La Bceao ne peut se substituer ni à nos Etats ni à nos gouvernements, quand bien même elle émane de nos puissances publiques qui lui fixent ses missions, ses objectifs et choisissent les hommes qui mettent en œuvre la politique monétaire qu’elle doit mener en toute indépendance, pour ne pas dire souveraineté.

L’institution se doit toutefois d’avoir une incertaine légitimité politique et sociale, une intelligence contextuelle, voire même un ancrage sociologique. Si c’est trop demander à la Bceao, nos  banquiers centraux ne savent pas qu’on les attend dans un monde de chocs et de crises divers et multiformes, et qu’ils doivent ajuster ou adapter leurs outils et instruments d’intervention.

D’où l’importance d’une politique de taux d’intérêt qui ne crée pas d’inflation ni ne l’accentue, mais dans notre contexte de croissance atone, un taux d’intérêt aussi qui n’inhibe ni ne freine, voire ne ralentit  l’activité productive, tant dans nos économies financiarisées le crédit et son accessibilité sont essentiels dans la production de richesse économique qui assure le bien-être social et sort de la pauvreté de millions de nos compatriotes. 40% de la population de l’Uemoa sont dans la pauvreté, notre zone économique est la zone la plus pauvre du continent. Une approche presque holistique du rôle d’une institution comme la Bceao est essentielle pour aider nos Etats et gouvernements dans leur stratégie de réduction ou d’atténuation de la pauvreté.

L’équilibre entre inflation et croissance, voire surchauffe, est difficile ; c’est là que le génie des banquiers centraux est mesuré. Alan Greenspan aux Usa et Jean Claude Trichet en France ont su trouver cette balance…

Ici dans la zone Uemoa, nos économies sont fortement marquées par l’informel que la Bad situe à 39% du total de l’activité et la prépondérance des Pme et Pmi -98% au Sénégal-, cela fait qu’il est presque impossible d’élever le taux d’intérêt sans impacter l’activité économique, avec les conditions de financement prohibitives que les unités fragiles comme les Pme et Pmi peuvent satisfaire. Je n’ose pas parler d’asymétrie dans le système de crédit destiné aux Pme, Pmi et Tpe.

Dois-je  rappeler que notre tissu bancaire est essentiellement étranger, tourné vers le financement de grandes entreprises souvent étrangères aussi, qui sont dans nos pays souvent depuis les indépendances.

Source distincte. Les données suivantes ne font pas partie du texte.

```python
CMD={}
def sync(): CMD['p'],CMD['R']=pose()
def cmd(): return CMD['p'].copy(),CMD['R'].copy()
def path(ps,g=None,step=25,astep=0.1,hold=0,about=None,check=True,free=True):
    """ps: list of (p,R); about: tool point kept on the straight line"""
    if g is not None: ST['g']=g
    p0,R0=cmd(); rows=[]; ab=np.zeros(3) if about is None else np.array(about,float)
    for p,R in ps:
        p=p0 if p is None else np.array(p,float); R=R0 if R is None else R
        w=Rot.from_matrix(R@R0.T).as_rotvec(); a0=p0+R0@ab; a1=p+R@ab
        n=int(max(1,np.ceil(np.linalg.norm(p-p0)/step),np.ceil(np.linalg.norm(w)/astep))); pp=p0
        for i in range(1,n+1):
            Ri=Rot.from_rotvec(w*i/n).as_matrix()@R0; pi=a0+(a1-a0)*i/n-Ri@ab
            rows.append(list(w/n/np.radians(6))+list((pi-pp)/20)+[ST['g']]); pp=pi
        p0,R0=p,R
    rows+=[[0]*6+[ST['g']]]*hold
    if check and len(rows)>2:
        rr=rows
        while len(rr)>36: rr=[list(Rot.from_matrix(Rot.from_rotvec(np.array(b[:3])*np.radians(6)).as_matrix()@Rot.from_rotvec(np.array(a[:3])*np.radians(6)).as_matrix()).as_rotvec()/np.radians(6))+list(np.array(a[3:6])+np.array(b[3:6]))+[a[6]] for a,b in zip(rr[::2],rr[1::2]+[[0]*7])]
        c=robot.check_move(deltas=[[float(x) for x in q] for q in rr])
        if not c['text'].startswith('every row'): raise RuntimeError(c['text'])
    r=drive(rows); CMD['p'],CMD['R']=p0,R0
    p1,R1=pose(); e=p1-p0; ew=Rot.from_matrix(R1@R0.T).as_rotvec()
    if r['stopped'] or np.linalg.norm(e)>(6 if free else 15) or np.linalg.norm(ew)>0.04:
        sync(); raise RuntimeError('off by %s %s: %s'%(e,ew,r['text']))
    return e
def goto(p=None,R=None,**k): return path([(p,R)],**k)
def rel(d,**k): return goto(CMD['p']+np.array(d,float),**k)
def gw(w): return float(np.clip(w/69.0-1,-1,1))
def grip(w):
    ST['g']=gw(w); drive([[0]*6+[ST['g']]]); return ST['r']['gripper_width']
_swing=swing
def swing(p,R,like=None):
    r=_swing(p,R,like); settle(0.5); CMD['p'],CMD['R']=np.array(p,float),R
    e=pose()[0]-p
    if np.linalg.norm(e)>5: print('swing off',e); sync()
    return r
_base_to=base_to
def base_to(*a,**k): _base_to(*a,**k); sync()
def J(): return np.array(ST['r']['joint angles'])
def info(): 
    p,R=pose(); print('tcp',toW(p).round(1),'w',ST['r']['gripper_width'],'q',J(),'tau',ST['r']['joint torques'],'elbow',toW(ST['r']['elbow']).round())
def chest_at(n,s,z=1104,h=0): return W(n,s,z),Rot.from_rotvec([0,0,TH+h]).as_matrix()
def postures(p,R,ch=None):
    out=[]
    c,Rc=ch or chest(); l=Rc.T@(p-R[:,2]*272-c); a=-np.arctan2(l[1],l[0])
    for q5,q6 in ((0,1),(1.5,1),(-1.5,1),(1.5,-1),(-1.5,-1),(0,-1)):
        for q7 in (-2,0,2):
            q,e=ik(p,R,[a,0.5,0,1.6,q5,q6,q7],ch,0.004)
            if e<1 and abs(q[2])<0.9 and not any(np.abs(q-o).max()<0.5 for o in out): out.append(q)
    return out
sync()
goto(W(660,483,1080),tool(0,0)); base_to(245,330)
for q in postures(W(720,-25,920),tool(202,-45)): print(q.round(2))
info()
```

Selon le directeur des Pme -ici au Sénégal-, 90% des entreprises sont des Pme. Malgré cette présence quantitative, les Pme peinent à se développer. Ainsi, 65% d’entre elles  meurent à la première année, alors que le taux de mortalité est à 18% en Afrique du Sud. A cette mortalité trop élevée des Pme-Tpe, s’ajoute ce qu’on peut considérer  comme un obstacle qui fera l’hécatombe des autres, à savoir  l’accès aux crédits pour ces Pme-Tpe, qui arrivent à survivre au-delà de la première année d’existence -et qui ont des carnets de commande.

Nos banquiers, pris de cécité, ont-ils claire conscience de la fragilité de nos Pme et Tpe devant les guichets de banques avec des taux usuraires qui les étranglent même.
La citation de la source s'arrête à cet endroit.